Market fall continues, Nifty below 15,700; pharma, auto outshine

Benchmark indices continued their losing trend for the fourth day, with the Nifty ending below 15,700 on July 1. At close, the Sensex was down 164.11 points, or 0.31 percent, at 52,318.60, and the Nifty closed 41.50 points, or 0.26 percent, lower at 15,680.

“The market witnessed yet another volatile session in a small range of 15,680-15,750. The market suggests trading above the support zone of 15,680-15,700 is positive from a short-term perspective,” said Ashis Biswas, Head of Technical Research at CapitalVia Global Research.

If the market sustains above 15750, a recovery to 1,5900 can be expected, he said.  “The technical indicator suggests, a volatile movement in the market in the range of 15650-15900,” Biswas said.
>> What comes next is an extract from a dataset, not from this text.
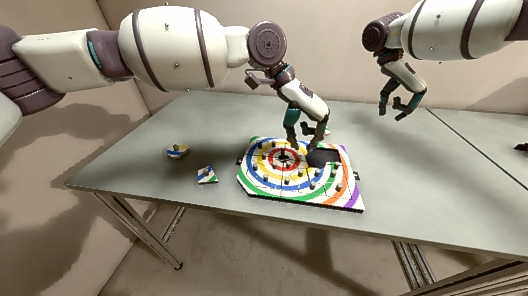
Traders should refrain from building a fresh buying position, until a further decisive movement is seen in the market, he said.

Among sectors, auto, FMCG, pharma and PSU bank ended in the green, while selling was seen in the energy, bank, metal, infra and IT names. BSE midcap ended marginally lower, while smallcap index was up 0.3 percent.

Bajaj Finserv, Gland Pharma, Shree Cements, Britannia Industries and Infosys were among the top losers on the Nifty. Top gainers were Dr Reddys Labs, Hindalco Industries, Bajaj Auto, Tata Motors and Sun Pharma.

Stocks & sectors

On the BSE,  selling was seen in bank, capital goods, IT, power and realty stocks, while auto, FMCG and healthcare indices ended higher.

Among individual stocks, a volume spike of more than 300 percent was seen in Info Edge, Dabur India and Dr Reddy’s Laboratories.

Long buildup was seen in Dabur, Info Edge and SRF, while short buildup was seen in Power Finance Corporation, Cholamandalam Investment and Finance Company and Escorts.

More than 400 stocks, including Steel Strips Wheels, Shree Renuka Sugars, Persistent Systems, Mindtree and Dr Reddy’s Laboratories, hit a fresh 52-week high on the BSE.

Technical View

The bears appear to be slowly tightening their grip over the indices, as the Nifty closed below its seven-day-old minor consolidation zone present between 15,900 and 15,700, said Mazhar Mohammad, Chief Strategist – Technical Research & Trading Advisory at Chartviewindia.in.

For the time, traders are advised to remain short and look for a target of 15,550 with a stop above 15,700 on a closing basis, he added.